One of the great global challenges is the fight against climate change, one of the main effects of which is the intensification of extreme events, both droughts and floods. The management of information for decision-making and communication with society plays a decisive role in preventing and dealing with these events. With the aim of advancing modernization and efficiency in this field, the Centro de Investigación Mariña (CIM) of the Universidade de Vigo held this week at the Ourense campus the conference FLOODs 2022: Prevención, Resiliencia e Resposta fronte a Eventos Extremos. The event brought together universities and research centers with organizations from all Spanish river basins and administrations to analyze and advance tools and mechanisms to mitigate the impact of floods.
The congress was organized by the Environmental Physics Laboratory Group, Ephyslab (CIM) with the support of the Miño-Sil Hydrographic Confederation and brought together more than 60 specialists. The congress, explained its coordinators, is based on the idea that, “given the impact that the intensification of floods can have on human and material losses, it is necessary to continuously develop modeling processes that allow forecasting the possibility of floods in advance, which will result in a better and more efficient protocol for action and mitigation”. This task, pointed Ephyslab, has an important scientific component linked to the development of efficient tools, together with a component of knowledge transfer to the entities responsible for taking preventive and/or palliative measures, such as the hydrographic confederations.
During the two days of the congress, the authorities responsible for most of the hydrographic basins of the peninsula, such as Augas de Galicia, presented the state of evolution of their respective warning systems, and a group of scientists from the Universidade de Vigo (Ephyslab), A Coruña and Politécnica de Catalunya (Institut Flumen) and from centers such as CEDEX, who showed the latest advances of the IBER; tool, a two-dimensional numerical water modeling program that has become a reference model in Spain and in many Latin American countries, being used by companies, public administrations and researchers for the evaluation and management of flood risk.

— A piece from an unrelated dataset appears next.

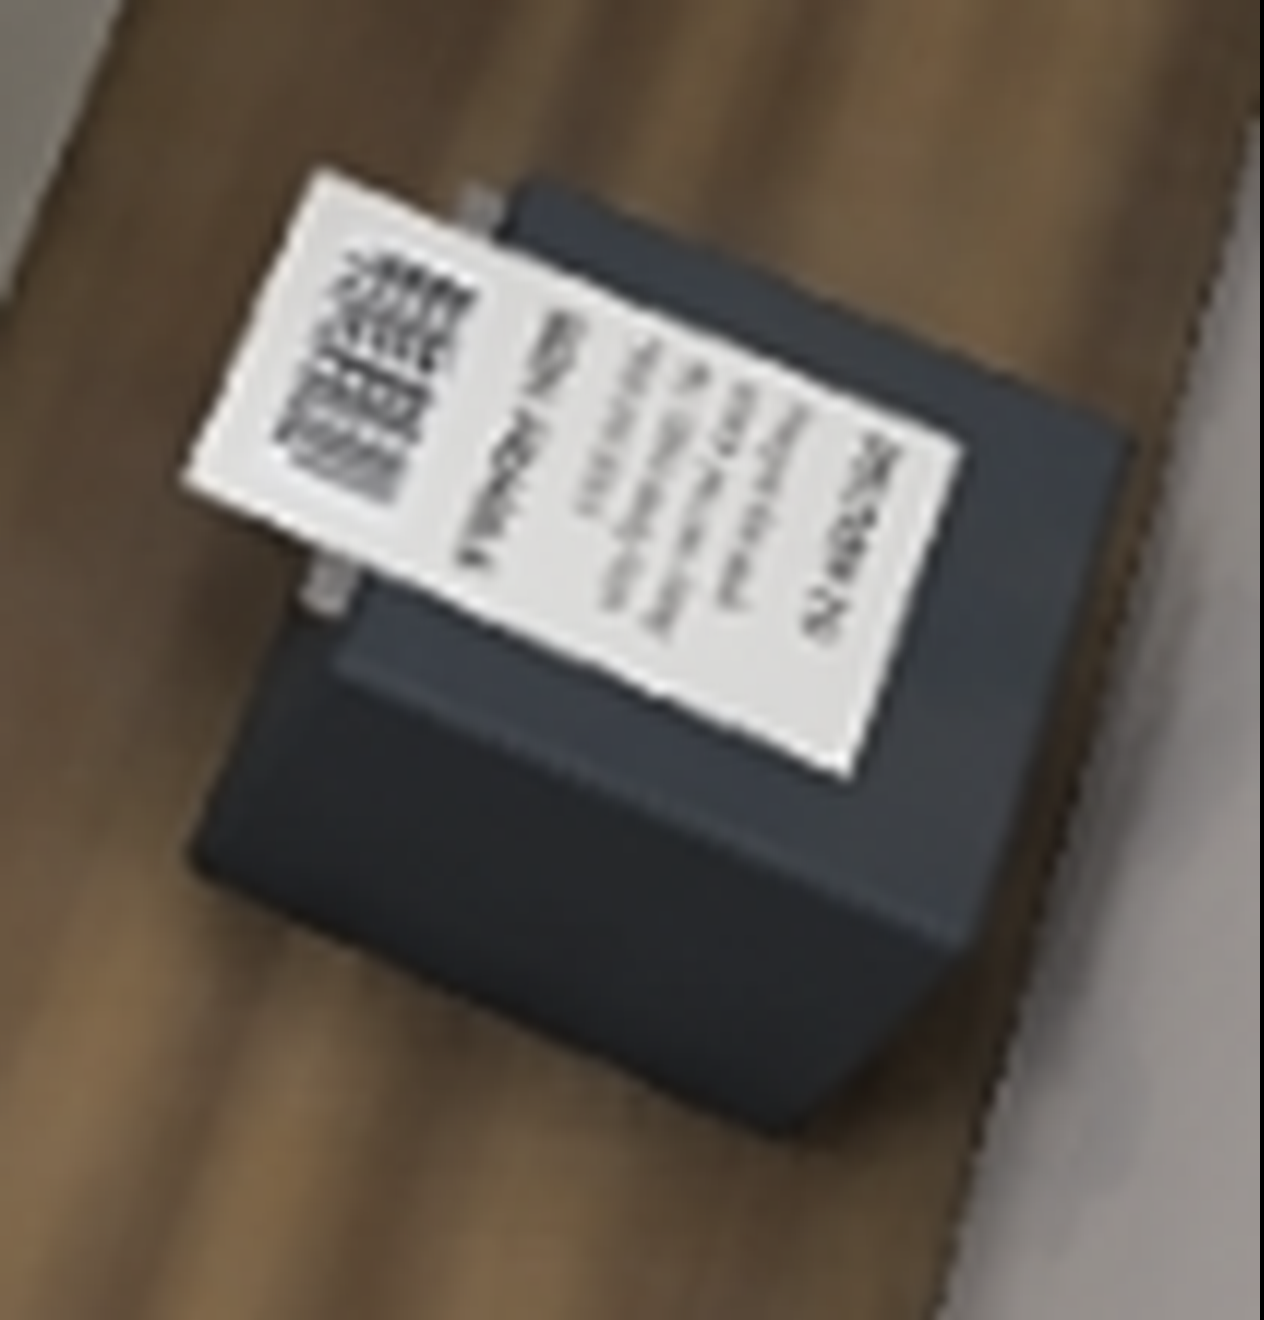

In addition, researchers from the CIM talked about the Midas early warning system developed by Ephyslab and the Miño-Sil Hydrographic Confederation in the framework of the RISC Miño-Limia Project, carried out an analysis of historical floods, addressed the application of artificial intelligence techniques to the prediction of flows in reservoirs and offered a multi-scale assessment of flood risk under climate projections. The Centro de Estudios y Experimentación de Obras Públicas also participated, presenting the experience of CEDEX in the hydrodynamic study of floods with the supercomputing tool Riber.